Northern Marianas College-Cooperative Research Extension and Education Services agriculture consultant Isidoro Cabrera confirmed yesterday that at least four samples of the insect have been forwarded to Guam through NMC’s resident entomologist Joaquin Tenorio.

Cabrera said the bugs are a great threat to the papaya industry if it spreads across the islands, especially to Rota and Tinian. He said the mealybug came from Guam because the papaya industry on that island was attacked by the same pest in 2003. Thus the possibility of affecting neighboring islands such as Rota is not a far-fetched idea.

The Guam laboratory will be able to confirm if the insect sent is exactly the same insect that infested Guam in 2003.

Cabrera said, though, that the CNMI case is still isolated to one farm in As Teo, which is why there is no need to panic yet. He said he would begin inspecting the papaya farms on Saipan next week.

Agriculture consultant Roland Quitugua, together with Cabrera, discovered the pests two weeks ago during an ocular inspection at a site in As Teo for the papaya workshop held two weeks ago.
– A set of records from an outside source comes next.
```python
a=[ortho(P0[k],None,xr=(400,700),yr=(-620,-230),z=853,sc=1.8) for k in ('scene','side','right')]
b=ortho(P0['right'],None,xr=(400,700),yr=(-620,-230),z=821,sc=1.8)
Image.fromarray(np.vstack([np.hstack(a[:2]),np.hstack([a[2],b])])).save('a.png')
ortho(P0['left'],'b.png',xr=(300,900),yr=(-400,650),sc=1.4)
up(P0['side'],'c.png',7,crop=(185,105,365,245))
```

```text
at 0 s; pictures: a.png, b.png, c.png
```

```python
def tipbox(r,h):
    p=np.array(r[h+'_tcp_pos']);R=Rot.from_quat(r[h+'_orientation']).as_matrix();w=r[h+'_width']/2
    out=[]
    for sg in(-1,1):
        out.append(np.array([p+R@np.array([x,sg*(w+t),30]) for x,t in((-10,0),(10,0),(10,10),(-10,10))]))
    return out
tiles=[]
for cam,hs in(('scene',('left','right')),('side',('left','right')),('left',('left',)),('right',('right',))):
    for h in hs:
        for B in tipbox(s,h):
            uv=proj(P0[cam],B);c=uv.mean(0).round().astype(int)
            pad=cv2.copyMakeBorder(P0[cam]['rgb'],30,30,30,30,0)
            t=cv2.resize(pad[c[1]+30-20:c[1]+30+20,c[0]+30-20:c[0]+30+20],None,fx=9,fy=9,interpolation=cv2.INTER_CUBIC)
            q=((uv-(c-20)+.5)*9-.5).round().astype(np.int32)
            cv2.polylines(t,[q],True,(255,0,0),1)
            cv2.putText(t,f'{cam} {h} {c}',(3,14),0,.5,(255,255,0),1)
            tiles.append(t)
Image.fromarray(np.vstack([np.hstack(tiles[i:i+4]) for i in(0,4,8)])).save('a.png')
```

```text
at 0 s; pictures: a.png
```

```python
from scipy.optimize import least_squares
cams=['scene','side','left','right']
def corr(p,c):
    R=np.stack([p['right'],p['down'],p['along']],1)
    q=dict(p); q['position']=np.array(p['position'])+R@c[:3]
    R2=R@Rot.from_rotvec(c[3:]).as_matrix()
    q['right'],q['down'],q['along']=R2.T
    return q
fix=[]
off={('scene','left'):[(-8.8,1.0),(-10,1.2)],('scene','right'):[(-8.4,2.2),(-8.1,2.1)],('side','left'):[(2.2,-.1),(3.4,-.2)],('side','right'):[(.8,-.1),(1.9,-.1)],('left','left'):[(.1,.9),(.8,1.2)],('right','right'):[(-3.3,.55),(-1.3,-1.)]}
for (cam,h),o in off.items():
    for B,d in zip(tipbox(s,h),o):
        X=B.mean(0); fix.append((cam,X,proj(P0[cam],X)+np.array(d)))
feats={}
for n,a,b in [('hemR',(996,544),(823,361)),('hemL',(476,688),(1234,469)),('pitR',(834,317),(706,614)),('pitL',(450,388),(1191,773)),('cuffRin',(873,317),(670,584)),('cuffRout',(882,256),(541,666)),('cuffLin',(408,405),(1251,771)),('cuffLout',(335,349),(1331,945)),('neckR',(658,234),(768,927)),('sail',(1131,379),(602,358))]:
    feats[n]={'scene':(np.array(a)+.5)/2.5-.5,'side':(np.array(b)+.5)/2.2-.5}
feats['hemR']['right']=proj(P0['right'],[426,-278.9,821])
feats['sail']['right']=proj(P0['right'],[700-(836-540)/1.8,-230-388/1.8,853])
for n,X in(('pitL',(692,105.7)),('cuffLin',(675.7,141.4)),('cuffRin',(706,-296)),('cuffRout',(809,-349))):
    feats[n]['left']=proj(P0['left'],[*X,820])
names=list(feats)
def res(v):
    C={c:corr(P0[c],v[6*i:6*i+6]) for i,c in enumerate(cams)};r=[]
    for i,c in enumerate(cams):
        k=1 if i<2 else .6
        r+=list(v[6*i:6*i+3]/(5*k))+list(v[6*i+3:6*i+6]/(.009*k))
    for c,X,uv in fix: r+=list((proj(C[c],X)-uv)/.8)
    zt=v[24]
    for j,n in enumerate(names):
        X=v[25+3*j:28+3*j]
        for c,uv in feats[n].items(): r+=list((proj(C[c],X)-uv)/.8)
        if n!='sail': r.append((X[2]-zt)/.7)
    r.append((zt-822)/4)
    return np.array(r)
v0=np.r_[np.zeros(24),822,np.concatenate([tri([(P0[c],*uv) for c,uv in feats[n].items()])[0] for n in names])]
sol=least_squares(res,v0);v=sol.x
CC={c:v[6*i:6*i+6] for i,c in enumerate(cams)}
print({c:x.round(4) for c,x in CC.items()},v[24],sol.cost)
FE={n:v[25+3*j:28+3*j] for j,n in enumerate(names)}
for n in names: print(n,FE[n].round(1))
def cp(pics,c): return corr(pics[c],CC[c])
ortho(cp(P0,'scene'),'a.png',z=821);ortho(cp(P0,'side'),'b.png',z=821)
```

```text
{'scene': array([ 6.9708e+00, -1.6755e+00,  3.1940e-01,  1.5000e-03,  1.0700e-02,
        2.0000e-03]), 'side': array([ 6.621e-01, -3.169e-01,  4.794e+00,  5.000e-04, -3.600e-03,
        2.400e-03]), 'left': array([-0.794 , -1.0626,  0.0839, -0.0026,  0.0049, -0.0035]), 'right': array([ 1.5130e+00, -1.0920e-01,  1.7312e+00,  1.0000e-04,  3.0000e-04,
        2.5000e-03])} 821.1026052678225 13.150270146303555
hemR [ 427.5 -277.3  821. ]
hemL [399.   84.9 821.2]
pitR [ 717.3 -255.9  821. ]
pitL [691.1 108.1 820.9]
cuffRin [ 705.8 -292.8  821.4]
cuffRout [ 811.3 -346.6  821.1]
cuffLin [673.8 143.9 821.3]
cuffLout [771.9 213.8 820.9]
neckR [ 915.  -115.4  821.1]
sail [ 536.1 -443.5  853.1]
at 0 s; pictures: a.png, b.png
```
Quitugua said that, although the case is still considered isolated, it may eventually affect the rest of the Commonwealth’s papaya industry if not eradicated soon.

Quitugua said they found out that the pests, Paracoccus marginatus, were eating through the crop in the As Teo farm.

He said the papaya mealybug could pose a threat to the local papaya industry and could mirror what happened to Guam’s own papaya industry. Cabrera said that NMC-CREES would still have to issue a pest alert as soon as the pests have been confirmed by Guam.

Quitugua provided leaflets describing the pests. The female adult mealybugs are wingless and about 3mm long with a yellowish body and body fluid.

“They are covered with a white wax with lateral and caudal wax filaments. Adult males are smaller, have wings and live for only a few days. Eggs are also yellowish and laid in a cottony egg sac,” he said.

There are over 5,000 papaya trees on Saipan alone.

According to reports, the papaya mealybug originated in Mexico. At some point, it jumped into the islands of the Caribbean and found its way to the U.S. mainland and to Guam by allegedly “hitchhiking” on some imported fruits.

Quitugua said that, if the pests are not controlled immediately, it could result in a horrid spread of infestation that could wipe out the entire papaya tree population of the Commonwealth.